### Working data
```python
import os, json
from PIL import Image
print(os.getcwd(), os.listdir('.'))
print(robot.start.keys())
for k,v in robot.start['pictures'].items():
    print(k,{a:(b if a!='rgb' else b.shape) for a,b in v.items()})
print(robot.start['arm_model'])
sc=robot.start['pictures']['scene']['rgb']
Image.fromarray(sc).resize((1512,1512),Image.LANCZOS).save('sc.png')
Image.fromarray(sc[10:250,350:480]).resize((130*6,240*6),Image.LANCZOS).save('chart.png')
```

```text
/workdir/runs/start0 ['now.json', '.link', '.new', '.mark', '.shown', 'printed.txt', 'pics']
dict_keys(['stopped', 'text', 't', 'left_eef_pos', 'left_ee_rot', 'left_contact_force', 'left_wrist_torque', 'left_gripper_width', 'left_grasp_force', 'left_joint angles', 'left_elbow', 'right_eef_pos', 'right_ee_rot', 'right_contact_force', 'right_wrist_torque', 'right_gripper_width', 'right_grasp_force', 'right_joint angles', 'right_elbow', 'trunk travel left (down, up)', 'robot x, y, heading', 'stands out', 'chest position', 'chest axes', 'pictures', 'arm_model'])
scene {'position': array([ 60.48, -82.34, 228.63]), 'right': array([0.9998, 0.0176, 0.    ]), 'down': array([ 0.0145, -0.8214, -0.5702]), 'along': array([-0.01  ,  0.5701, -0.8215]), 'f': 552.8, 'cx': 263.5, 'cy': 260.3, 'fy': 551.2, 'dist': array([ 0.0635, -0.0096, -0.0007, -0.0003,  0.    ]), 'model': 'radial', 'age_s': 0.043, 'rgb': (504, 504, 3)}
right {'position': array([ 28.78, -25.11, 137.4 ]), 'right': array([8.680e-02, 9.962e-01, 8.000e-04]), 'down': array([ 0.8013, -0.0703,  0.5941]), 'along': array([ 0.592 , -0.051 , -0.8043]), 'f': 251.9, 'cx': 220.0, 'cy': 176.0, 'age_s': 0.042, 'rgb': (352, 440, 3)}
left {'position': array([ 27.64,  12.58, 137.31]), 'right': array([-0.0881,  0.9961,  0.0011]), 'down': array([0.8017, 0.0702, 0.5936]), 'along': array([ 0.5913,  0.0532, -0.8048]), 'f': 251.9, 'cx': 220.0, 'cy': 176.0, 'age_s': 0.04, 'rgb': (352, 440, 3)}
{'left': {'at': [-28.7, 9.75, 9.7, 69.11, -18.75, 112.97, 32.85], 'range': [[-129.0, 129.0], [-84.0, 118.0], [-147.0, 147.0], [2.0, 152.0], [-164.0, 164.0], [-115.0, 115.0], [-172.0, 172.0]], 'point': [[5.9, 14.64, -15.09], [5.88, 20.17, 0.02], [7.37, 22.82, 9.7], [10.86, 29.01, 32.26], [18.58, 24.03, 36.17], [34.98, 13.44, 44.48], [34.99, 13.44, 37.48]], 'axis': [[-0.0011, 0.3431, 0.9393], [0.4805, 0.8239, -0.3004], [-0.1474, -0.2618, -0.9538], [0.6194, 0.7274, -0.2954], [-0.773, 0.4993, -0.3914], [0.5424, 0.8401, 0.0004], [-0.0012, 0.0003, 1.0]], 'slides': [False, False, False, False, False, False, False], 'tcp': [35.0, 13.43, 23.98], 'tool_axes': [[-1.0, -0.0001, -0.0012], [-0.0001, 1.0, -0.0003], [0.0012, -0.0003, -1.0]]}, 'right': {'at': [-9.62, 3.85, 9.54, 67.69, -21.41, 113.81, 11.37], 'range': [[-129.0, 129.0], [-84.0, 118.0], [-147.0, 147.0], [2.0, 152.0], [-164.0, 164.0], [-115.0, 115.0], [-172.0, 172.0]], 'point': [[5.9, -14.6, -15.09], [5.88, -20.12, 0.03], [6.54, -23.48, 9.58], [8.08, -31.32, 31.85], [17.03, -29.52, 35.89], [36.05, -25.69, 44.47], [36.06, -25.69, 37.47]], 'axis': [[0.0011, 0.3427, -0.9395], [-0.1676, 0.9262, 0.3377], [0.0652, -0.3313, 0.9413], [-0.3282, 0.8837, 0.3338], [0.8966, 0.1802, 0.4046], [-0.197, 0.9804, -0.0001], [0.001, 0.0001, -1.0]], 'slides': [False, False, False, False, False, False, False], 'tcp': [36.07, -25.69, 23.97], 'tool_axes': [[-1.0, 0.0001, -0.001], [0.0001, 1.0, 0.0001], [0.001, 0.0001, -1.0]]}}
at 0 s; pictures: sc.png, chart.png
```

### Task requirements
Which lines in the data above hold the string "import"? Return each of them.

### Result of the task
import os, json
from PIL import Image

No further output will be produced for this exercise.